Former top soldier Vance charged with obstruction of justice following military investigation

OTTAWA — Former chief of defence staff Gen. Jonathan Vance has been charged with one count of obstruction of justice under the Criminal Code, the Canadian Armed Forces announced Thursday.

In a statement, the Department of National Defence said that the charge was laid by the Canadian Forces National Investigation Service (CFNIS) on July 15, and that: “considering the specifics of the case and in the interest of justice… the CFNIS decided to pursue the relevant criminal charge in the civilian justice system.”

Specifically, Vance has been charged with one count of “Obstruct Justice, contrary to Section 139 of the Criminal Code.”

Military police launched an investigation into Vance in early February over allegations of misconduct, following his retirement. It was in the course of this investigation that the military said the obstruction is alleged to have occurred.

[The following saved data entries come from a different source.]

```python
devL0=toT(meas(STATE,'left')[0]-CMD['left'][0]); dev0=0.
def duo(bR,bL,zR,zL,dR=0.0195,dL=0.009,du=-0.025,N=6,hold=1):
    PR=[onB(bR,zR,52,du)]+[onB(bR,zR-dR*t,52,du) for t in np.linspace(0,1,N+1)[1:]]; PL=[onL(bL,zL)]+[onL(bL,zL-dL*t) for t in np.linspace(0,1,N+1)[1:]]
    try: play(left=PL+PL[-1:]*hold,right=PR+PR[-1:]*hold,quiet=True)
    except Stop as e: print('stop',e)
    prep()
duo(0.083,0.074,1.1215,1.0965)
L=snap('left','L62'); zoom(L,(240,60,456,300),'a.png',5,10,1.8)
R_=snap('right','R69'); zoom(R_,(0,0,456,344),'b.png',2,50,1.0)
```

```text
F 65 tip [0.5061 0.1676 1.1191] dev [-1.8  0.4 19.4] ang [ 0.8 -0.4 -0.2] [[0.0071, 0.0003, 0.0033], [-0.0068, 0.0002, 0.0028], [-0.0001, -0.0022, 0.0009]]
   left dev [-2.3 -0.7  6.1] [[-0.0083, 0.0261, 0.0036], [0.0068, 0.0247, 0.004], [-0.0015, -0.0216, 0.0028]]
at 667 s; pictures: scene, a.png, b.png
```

The CFNIS is the specialized unit within the military police system that focuses on “serious and sensitive matters.”

Since the allegations against Vance first were reported in early 2021, the military has faced a reckoning over misconduct within the ranks, with several high-profile officers—including Vance’s successor, Admiral Art McDonald— facing investigations into allegations of past inappropriate behaviour.

Vance has denied the allegations against him, allegations which CTV News has not independently verified. The obstruction charge has yet to be tested or proven in court.

The Liberal government has faced strong criticism for its handling of the Vance allegation upon hearing about it as early as March 2018, however an investigation into his behaviour following “rumours” of an inappropriate relationship began in 2015, when he was first appointed defence chief.

Testimony before the status of women and defence committees—both of which studied the issue before Parliament adjourned for the summer—centred on how Vance and other senior leaders rose to the top of the chain of command with a history of alleged sexual misconduct, how difficult and complex the reporting process is for members, and what culture change should look like.

Both Prime Minister Justin Trudeau and Defence Minister Harjit Sajjan declined to comment Thursday, citing the “ongoing legal proceedings,” as Sajjan’s office put it.